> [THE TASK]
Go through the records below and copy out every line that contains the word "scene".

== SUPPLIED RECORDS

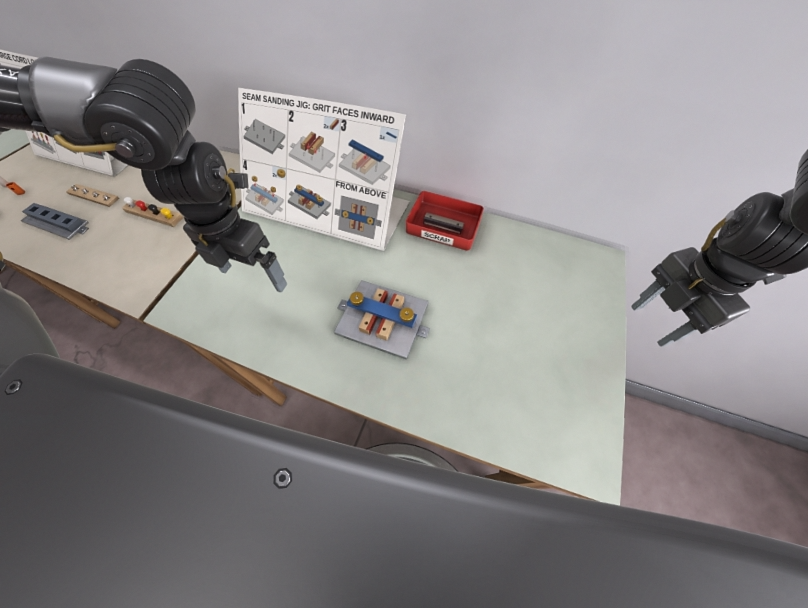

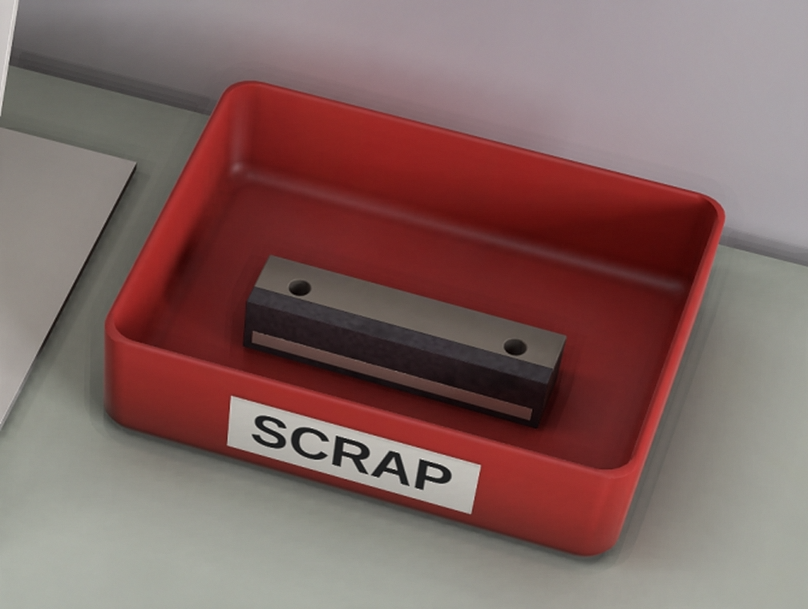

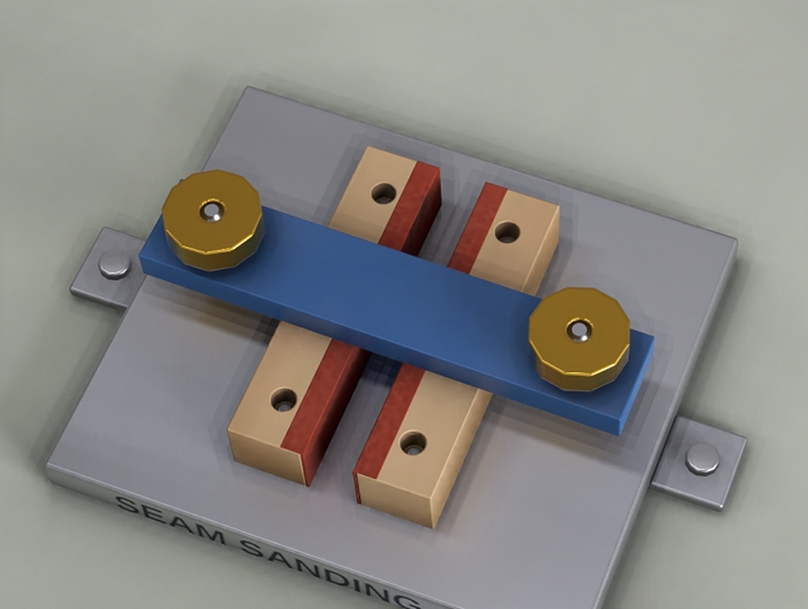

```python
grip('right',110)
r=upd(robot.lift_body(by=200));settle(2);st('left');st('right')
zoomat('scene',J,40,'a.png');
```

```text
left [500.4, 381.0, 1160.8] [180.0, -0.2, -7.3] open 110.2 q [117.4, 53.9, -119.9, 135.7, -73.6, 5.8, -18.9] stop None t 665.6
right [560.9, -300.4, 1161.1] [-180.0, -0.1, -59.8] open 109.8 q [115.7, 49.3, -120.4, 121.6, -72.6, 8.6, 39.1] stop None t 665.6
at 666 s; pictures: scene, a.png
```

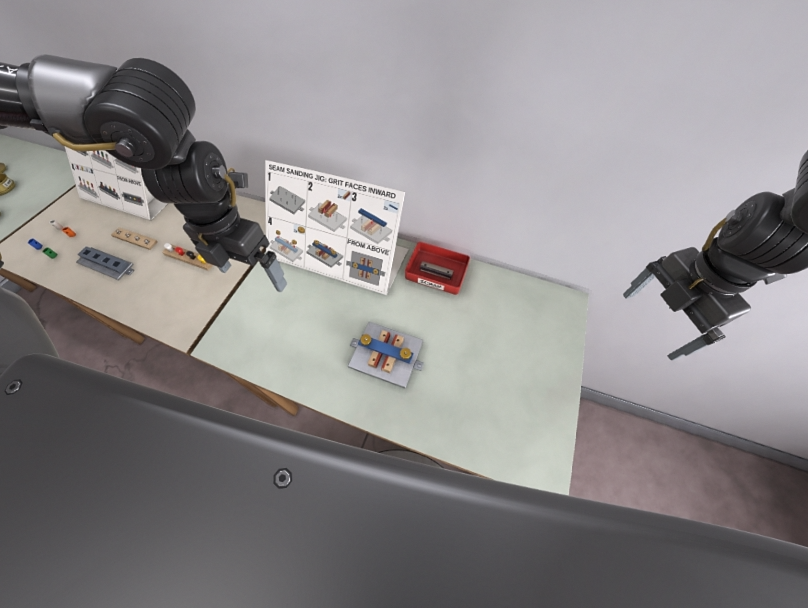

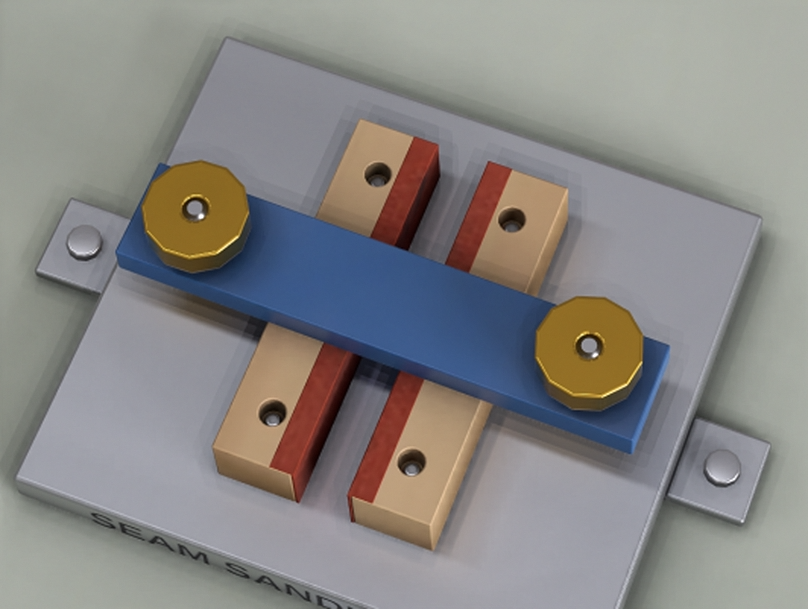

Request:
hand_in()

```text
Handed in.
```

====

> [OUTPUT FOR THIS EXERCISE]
zoomat('scene',J,40,'a.png');
at 666 s; pictures: scene, a.png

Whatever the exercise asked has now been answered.